McFerrin--whose father Robert sang a distinguished Amonasro, Valentin and Rigoletto at the Met 40 years ago--led the shirt-sleeved musicians through a loud and brash, brisk yet competent approximation of the overture to Mozart’s “Le Nozze di Figaro.” Although the performance didn’t suggest a shotgun marriage, it didn’t seem a union made in heaven either.
Then, abetted by a resident bass accomplice, McFerrin did some engaging vamping until the concert grand could be rolled center stage for the D-minor Concerto, K. 466, of Mozart. Call him Wolfie. Bobby did.

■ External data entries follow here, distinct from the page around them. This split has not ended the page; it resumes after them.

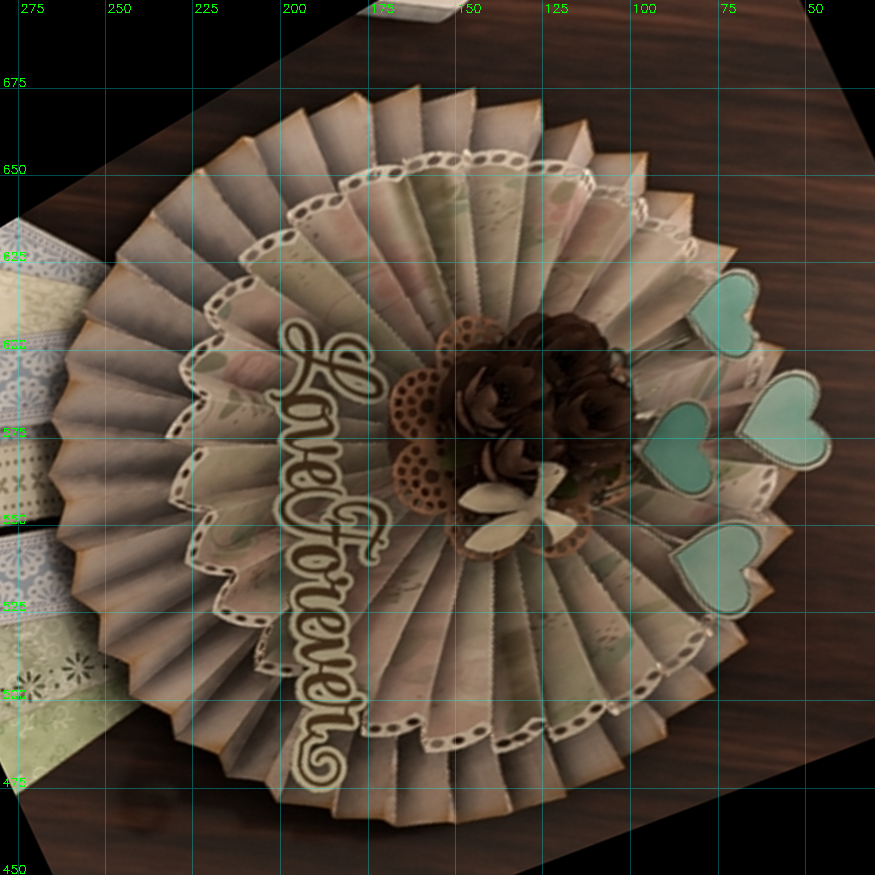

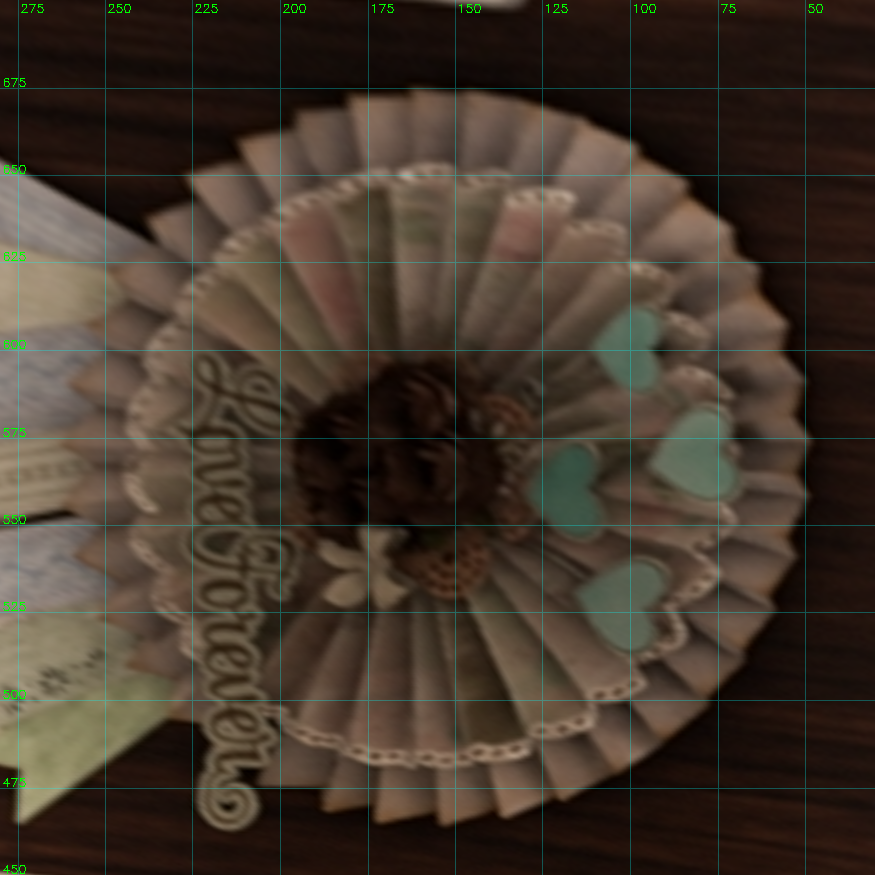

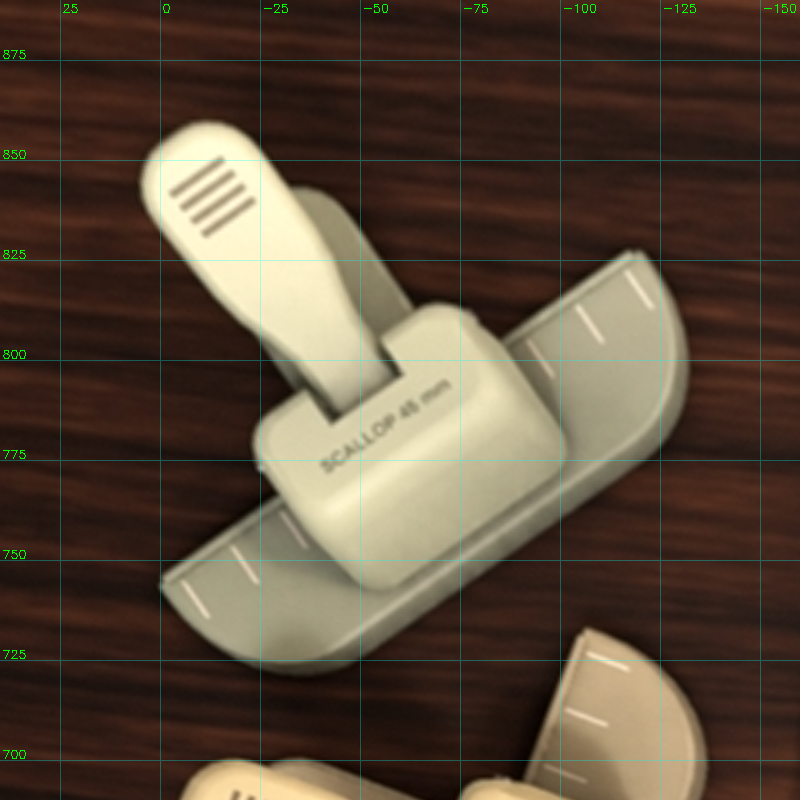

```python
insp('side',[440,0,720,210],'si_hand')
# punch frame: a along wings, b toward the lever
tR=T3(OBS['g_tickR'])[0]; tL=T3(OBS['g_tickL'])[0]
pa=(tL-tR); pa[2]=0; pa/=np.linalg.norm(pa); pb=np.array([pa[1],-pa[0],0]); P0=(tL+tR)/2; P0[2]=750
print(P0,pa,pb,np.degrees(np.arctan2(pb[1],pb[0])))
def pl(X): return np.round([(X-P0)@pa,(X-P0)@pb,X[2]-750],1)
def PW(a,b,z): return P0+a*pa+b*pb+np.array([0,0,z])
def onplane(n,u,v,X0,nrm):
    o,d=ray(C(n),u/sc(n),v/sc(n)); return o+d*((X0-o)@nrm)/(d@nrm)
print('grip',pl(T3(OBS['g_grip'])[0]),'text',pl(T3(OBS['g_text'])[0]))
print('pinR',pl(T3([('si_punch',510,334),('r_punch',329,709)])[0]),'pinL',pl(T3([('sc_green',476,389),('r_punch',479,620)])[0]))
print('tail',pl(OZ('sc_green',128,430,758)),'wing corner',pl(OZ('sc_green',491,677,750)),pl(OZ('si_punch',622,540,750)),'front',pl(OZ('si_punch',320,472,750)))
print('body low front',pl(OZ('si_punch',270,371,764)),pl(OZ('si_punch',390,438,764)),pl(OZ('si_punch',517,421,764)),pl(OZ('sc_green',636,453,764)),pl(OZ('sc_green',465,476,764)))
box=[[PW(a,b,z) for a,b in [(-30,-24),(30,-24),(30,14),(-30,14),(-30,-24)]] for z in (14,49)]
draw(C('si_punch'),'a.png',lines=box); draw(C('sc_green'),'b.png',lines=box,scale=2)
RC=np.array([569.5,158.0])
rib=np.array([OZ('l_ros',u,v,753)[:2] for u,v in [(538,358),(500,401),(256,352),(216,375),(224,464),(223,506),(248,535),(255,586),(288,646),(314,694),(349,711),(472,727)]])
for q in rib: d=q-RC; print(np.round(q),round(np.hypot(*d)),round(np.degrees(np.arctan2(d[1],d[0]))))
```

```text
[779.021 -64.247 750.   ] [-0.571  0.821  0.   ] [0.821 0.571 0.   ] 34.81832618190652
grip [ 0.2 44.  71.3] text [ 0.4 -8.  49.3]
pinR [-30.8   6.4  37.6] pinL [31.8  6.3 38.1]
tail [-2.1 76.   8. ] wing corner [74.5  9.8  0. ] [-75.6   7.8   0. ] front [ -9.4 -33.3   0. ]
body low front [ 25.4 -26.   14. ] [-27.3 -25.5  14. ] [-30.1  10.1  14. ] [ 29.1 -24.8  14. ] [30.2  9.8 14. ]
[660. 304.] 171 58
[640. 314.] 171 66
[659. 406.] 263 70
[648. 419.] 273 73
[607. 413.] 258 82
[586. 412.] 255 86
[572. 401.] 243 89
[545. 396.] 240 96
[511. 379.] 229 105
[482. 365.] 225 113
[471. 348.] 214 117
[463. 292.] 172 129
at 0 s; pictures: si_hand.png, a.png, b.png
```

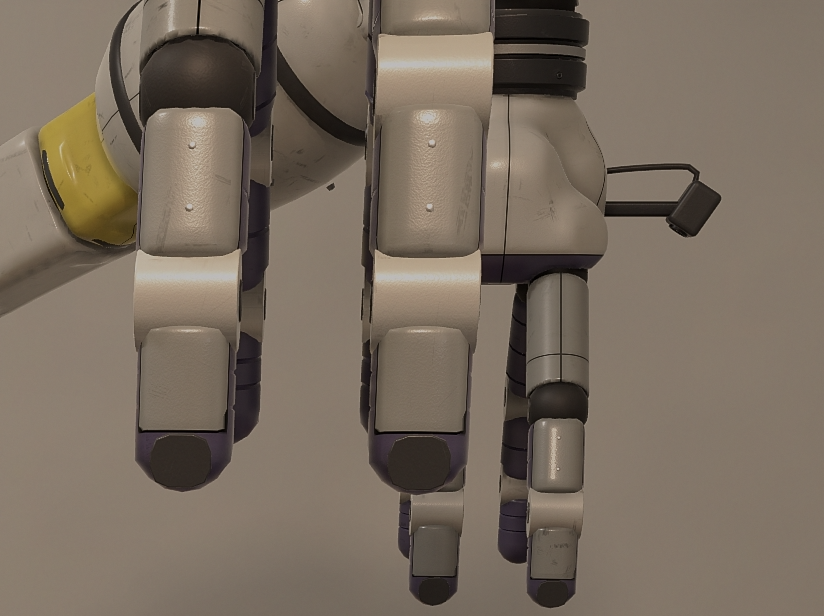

The crossover conductor brought a jazzy buddy along for the occasion: pianist Chick Corea. We don’t know what Wolfie ever did to Chick. We do know now what Chick did to Wolfie. It wasn’t pretty.
The stranger in this classical paradise did a lot of assertive noodling and doodling, a lot of grotesque pounding and blurring, a lot of thumping and pumping. Also a lot of digital bumping and grinding. One had to admire his guts and his stamina, if not his style.
Corea also mustered a lot of imaginative ornamenting, in wildly anachronistic cadenzas and in innocent passages of melodic exposition. In so doing, he was vaguely following the dictates of 18th-Century performance practice. Unfortunately, he wasn’t playing by the historical rules.
The quasi-Mozartean interpretation was often interrupted by applause sanctioned--no, encouraged--by McFerrin in his pre-performance chat.
“Feel free to hang in there,” the maestro instructed. The obedient listeners did that literally to a fault, at odd intervals.
In Corea’s unaccustomed hands, the noble concerto emerged clunky and crazy, showy and tough. The pianist, who recently ventured similar service in San Francisco and Italy, ignored all traditional opportunities for grace, elegance, pathos and subtlety. He was imaginative--give him that. In context, however, his imagination seemed willful and even perverse.
McFerrin was content to beat time in the background. Efficiently. Nonchalantly.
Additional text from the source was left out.